The first step is to acknowledge that every audience has preexisting beliefs about the world. Expect those beliefs to color the way they receive your message. Anticipate that people will accept information that is consistent with their prior beliefs and discredit information that is not.

Then, focus on framing. No message can contain all the information available on a topic, so any communication will emphasize some aspects while downplaying others. While it’s unhelpful to cherry-pick and present only evidence in your favor – which can backfire anyway – it is helpful to focus on what an audience cares about.

For example, these University of California researchers point out that the idea of climate change causing rising sea levels may not alarm an inland farmer dealing with drought as much as it does someone living on the coast. Referring to the impact our actions today may have for our grandchildren might be more compelling to those who actually have grandchildren than to those who don’t. By anticipating what an audience believes and what’s important to them, communicators can choose more effective frames for their messages – focusing on the most compelling aspects of the issue for their audience and presenting it in a way the audience can identify with.

In addition to the ideas expressed in a frame, the specific words used matter. Psychologists Amos Tversky and Daniel Kahneman first showed when numerical information is presented in different ways, people think about it differently. Here’s an example from their 1981 study:

Imagine that the U.S. is preparing for the outbreak of an unusual Asian disease, which is expected to kill 600 people. Two alternative programs to combat the disease have been proposed. Assume that the exact scientific estimate of the consequences of the programs are as follows: If Program A is adopted, 200 people will be saved. If Program B is adopted, there is ⅓ probability that 600 people will be saved, and ⅔ probability that no people will be saved.

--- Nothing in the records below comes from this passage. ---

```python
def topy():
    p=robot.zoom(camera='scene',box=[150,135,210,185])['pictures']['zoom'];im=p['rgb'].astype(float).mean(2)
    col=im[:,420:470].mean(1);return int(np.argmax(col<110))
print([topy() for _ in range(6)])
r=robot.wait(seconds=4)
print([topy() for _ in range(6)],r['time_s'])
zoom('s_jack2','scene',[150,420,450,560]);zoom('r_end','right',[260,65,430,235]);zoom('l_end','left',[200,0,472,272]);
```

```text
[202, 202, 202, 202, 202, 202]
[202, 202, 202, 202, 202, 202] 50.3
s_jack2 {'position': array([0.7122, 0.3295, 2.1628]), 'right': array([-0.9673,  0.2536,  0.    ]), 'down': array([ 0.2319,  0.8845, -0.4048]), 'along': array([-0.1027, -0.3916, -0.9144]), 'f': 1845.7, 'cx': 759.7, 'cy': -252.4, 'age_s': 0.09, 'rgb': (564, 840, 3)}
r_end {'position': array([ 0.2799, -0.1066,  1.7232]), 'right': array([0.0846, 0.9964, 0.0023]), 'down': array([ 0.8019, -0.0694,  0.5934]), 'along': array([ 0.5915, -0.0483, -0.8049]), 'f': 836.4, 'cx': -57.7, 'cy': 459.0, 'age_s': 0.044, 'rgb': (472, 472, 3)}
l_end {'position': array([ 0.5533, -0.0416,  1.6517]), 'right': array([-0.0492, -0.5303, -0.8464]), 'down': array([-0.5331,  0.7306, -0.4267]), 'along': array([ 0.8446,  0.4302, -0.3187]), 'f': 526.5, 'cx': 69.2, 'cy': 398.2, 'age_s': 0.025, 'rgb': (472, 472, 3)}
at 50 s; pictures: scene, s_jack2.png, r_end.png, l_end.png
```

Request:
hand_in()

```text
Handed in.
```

Both programs have an expected value of 200 lives saved. But 72 percent of participants chose Program A. We reason about mathematically equivalent options differently when they’re framed differently: Our intuitions are often not consistent with probabilities and other math concepts.

Metaphors can also act as linguistic frames. Psychologists Paul Thibodeau and Lera Boroditsky found that people who read that crime is a beast proposed different solutions than those who read that crime is a virus – even if they had no memory of reading the metaphor. The metaphors guided people’s reasoning, encouraging them to transfer solutions they’d propose for real beasts (cage them) or viruses (find the source) to dealing with crime (harsher law enforcement or more social programs).

The words we use to package our ideas can drastically influence how people think about those ideas.

What’s next?

We have a lot to learn. Quantitative research on the efficacy of science communication strategies is in its infancy but becoming an increasing priority. As we continue to untangle more about what works and why, it’s important for science communicators to be conscious of the biases they and their audiences bring to their exchanges and the frames they select to share their messages.